The Consulting Army approach to compliance mapping

The Consulting Army approach is scientific, and based upon comparing each Citations’ primary nouns and primary verbs, and then determining if a match exists. This approach allows you to illustrate the proof. You should be able to see how each of the Citation texts match each other. In the example below, two Citations are listed. The Citations are tagged for their nouns (which are bracketed as “[noun]”) and verbs (bracketed as “{verb}”).

Compare this text

NIST ID.AM-1 Physical devices and systems within the organization are inventoried and an inventory of these assets shall be drawn up and maintained.

to this text

NIST ID.AM-1 Physical devices and systems within the organization are inventoried and an inventory of these assets shall be drawn up and maintained.
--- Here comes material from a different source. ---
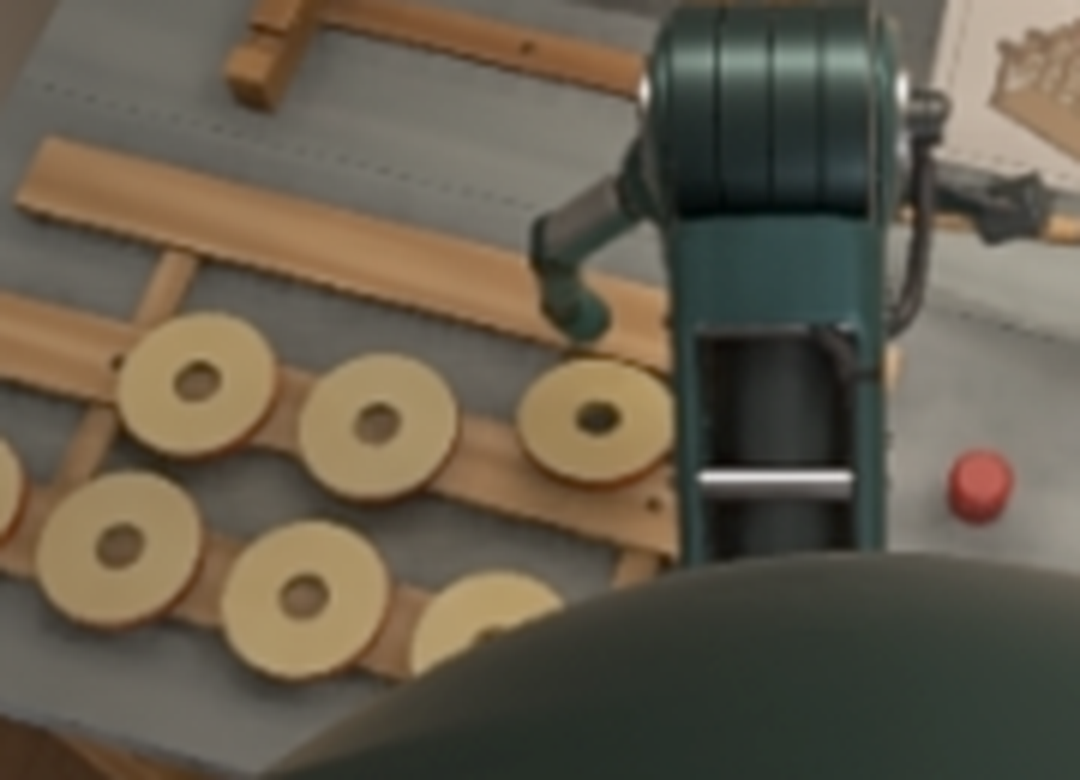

So that you know there is a match.

Compare this text

Noun: physical devices

Verb: inventory

to this text

Noun: assets associated with information and information processing

Verb: identify and log

While there is science behind it, this approach uses a very complex crosswalking method. Crosswalking supposes that the person who performed the exercise examined each Citation in relation to the other Citations in a matrix form as shown in the diagram that follows.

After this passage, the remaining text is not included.